Así, vemos cómo en 1485 y 1495, Tudela cierra sus puertas a cal y canto. Cómo en 1518, 1520 y 1523, la ciudad no tiene escrúpulos en rehabilitar a un médico condenado por la Inquisición. A partir de 1530, esas medidas sociales van dando sus frutos. Eso sí, siempre impuestas con un tono dictatorial y sin poder evitar un gran quebranto económico y social. Esa mejora, la verdad, poco tuvo que ver con la medicina. De hecho, como criticaba el ayuntamiento tudelano ese año, los médicos fueron los primeros en abandonar la ciudad cuando se declararon los primeros casos.

Más importancia se dio a las medidas espirituales. La plaga se consideraba un castigo de Dios. Ese mismo año de 1530, para librarse de la epidemia, los tudelanos sacaron en procesión a Santa Ana, a quien harían su patrona por haberlo conseguido. La propia procesión del Corpus en estaba encabezada por las imágenes de San Roque, San Sebastián y Santa Ana. Todos ellos, protectores contra la peste. Lo mismo hicieron los pueblos cercanos. Y así la Ribera, como el resto de Navarra, se llenará de imágenes, ermitas, cofradías, peregrinaciones y celebraciones en honor a estos santos, para implorar y agradecer su intercesión frente a ese enemigo mortal e invisible.

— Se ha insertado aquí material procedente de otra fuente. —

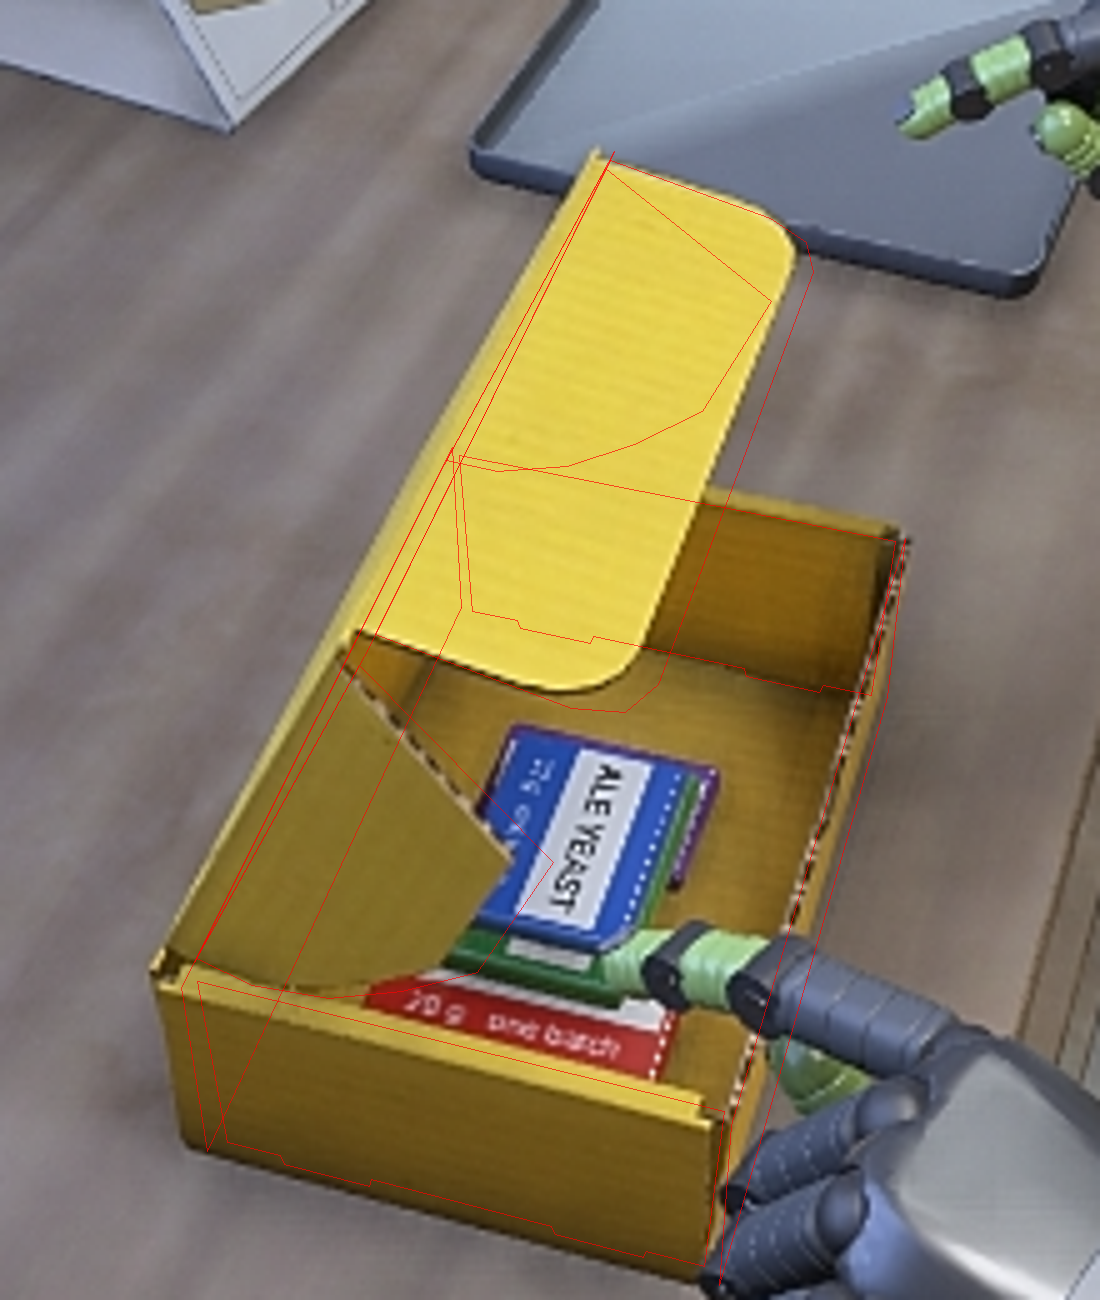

A partir de mediados del siglo XVI, las oleadas pestíferas comienzan a espaciarse en el tiempo y a reducir sus efectos. Con todo, Tudela y su Ribera aún padecen con violencia las epidemias de 1566 y 1599. Este último año, se prohíben las mascaradas, regocijos, hogueras y actos del carnaval. Se ordena retirar de las calles los puercos y otros animales que habitualmente pululaban por ellas. Se habilita un hospital en la Casa de las Lanas y se obliga a pasar las cuarentenas en la ermita de Santa Quiteria. Lo mismo ocurre en Cascante y en Corella, víctimas de la enfermedad unos meses después.

Miniatura de la Biblia de Toggenburg, 1411

La acción pública, hasta entonces a nivel local, comienza a organizarse a nivel de todo el reino. Se sientan las bases de la sanidad pública y de la colaboración sanitaria internacional. En 1653, por ejemplo, se pone en marcha un gran cordón sanitario apoyado en el curso del río Aragón y en las Bardenas. Guardias armadas cierran los puentes y barcas, y recorren día y noche la orilla derecha de ese río y las tierras bardeneras. Y, cuando la peste brota en Cascante con fuerza, se impone a la localidad un estricto aislamiento.

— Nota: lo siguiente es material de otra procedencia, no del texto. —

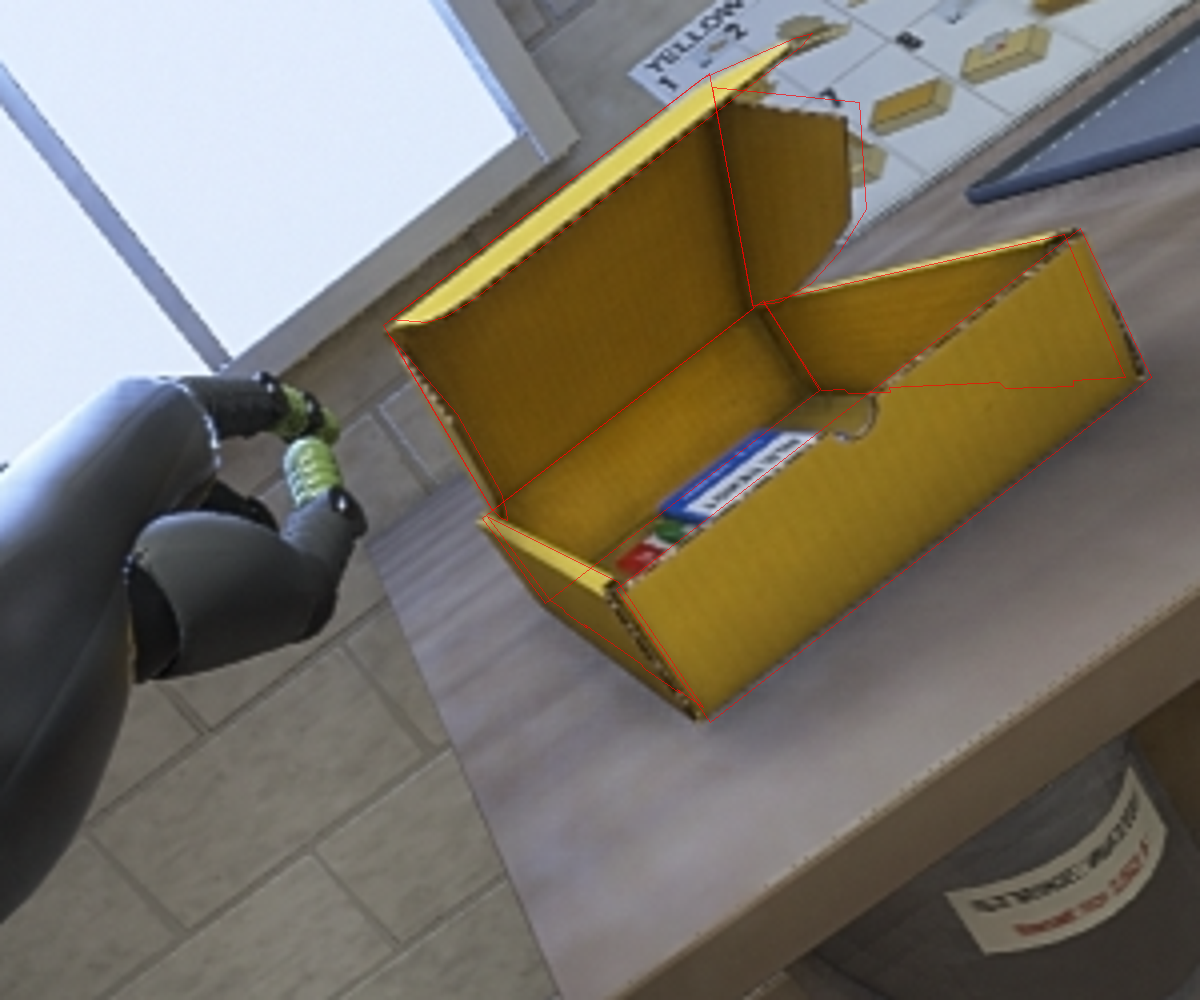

A partir de ese año, a pesar de las alarmas surgidas por la presencia de la enfermedad en otras zonas europeas, la peste desaparece de las tierras navarras. Con todo, se sigue en guardia y así, aún en 1720, se ponen en marcha grandes cordones sanitarios en el Ebro, Pirineos y frontera guipuzcoana. 

De este modo, tras siglos de lucha, la peste desaparece de tierras navarras. Su testigo va a ser tomado por otras enfermedades epidémicas como el tifus, la viruela, el cólera, la gripe… y el coronavirus. Al margen del enorme avance científico, como bien podemos comprobar estos días, las medidas sociales puestas en marcha no han cambiado mucho. Y, hay que reconocerlo, siguen siendo eficaces. La lucha, pues, continúa.

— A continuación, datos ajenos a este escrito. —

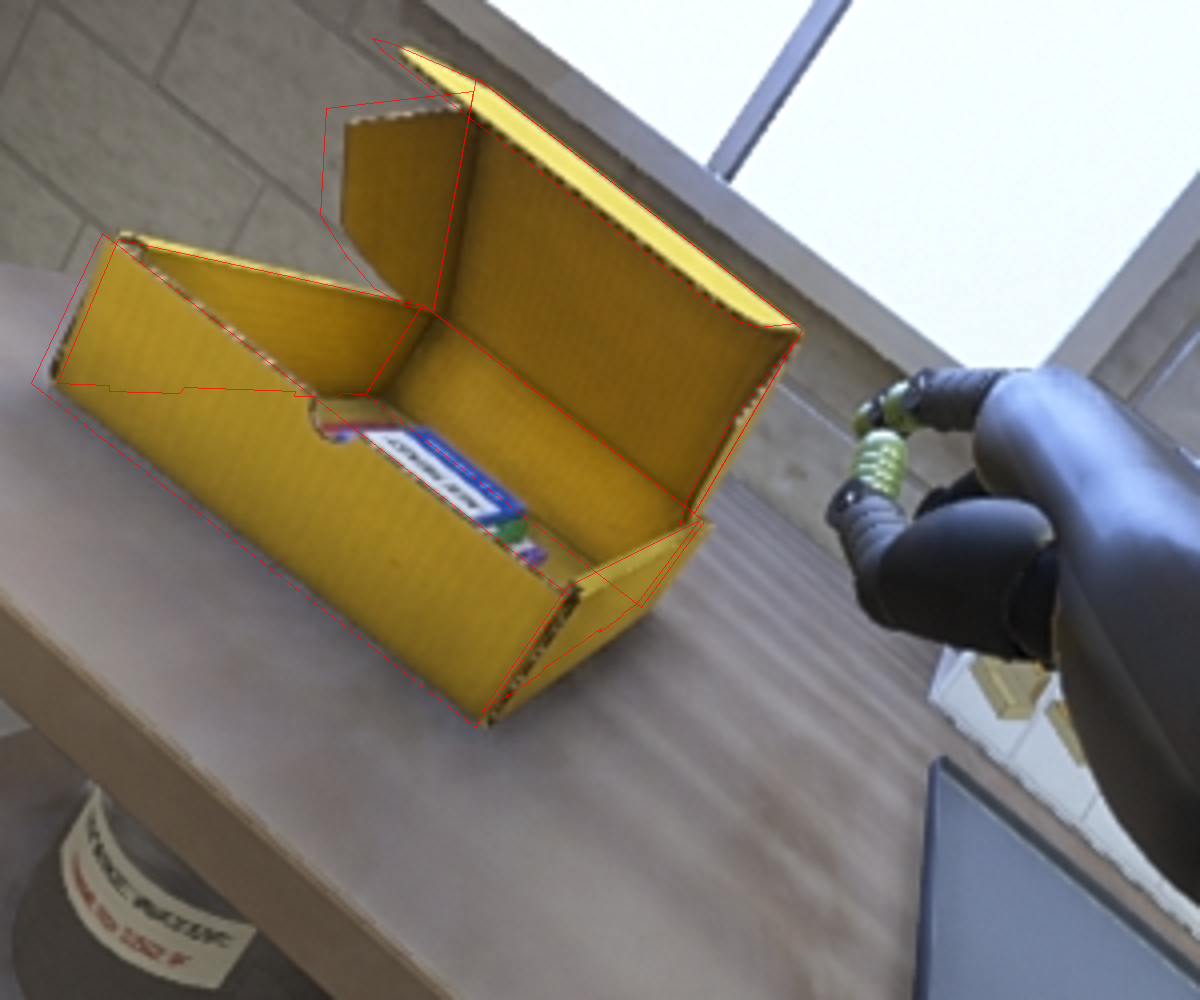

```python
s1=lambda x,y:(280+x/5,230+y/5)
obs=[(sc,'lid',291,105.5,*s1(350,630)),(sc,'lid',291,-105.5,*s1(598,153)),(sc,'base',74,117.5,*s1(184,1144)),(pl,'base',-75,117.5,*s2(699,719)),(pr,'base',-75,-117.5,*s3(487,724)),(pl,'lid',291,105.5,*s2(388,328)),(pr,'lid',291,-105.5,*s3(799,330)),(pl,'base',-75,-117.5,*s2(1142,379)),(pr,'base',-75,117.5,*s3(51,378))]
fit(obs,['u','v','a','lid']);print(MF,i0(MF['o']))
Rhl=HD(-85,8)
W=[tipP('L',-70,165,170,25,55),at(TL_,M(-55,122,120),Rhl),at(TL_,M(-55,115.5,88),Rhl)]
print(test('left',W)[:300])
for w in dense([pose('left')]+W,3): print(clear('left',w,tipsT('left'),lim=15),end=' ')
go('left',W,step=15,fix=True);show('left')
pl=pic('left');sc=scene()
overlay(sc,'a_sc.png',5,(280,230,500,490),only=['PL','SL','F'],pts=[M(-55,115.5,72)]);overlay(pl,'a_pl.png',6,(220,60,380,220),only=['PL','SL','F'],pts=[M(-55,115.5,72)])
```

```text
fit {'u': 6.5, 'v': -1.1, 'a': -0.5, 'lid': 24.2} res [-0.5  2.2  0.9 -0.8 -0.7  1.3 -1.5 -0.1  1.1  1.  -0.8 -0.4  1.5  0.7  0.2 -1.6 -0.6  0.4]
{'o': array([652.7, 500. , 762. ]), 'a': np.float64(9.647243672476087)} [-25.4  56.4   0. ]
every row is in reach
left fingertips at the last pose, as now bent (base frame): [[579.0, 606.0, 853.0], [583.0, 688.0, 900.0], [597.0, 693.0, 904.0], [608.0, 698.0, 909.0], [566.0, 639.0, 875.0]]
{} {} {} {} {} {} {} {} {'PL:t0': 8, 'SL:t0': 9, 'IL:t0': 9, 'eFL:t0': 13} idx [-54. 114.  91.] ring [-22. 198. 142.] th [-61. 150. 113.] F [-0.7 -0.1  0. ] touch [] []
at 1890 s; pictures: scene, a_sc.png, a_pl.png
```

Reseña del libro de Peio J. Monteano

‘Un enemigo mortal e invisible. Los navarros en la Era de la Peste (1348-1723)’ relata la laboriosa y larga lucha sostenida durante cerca de cuatrocientos años por navarros y navarras anónimos, abocados a afrontar uno de los mayores males de su tiempo. Tras pagar un precio alto en sangre, vencieron definitivamente a la peste en el siglo XVIII. Ésta es la crónica histórica de una época hecha de sufrimientos atroces, violencias intolerables, terrores comprensibles, terribles insolidaridades... pero también –justo es decirlo– de sacrificios y altruismos extraordinarios. Un pasado que nos ayuda a entender mejor el presente de la pandemia que padecemos en 2020.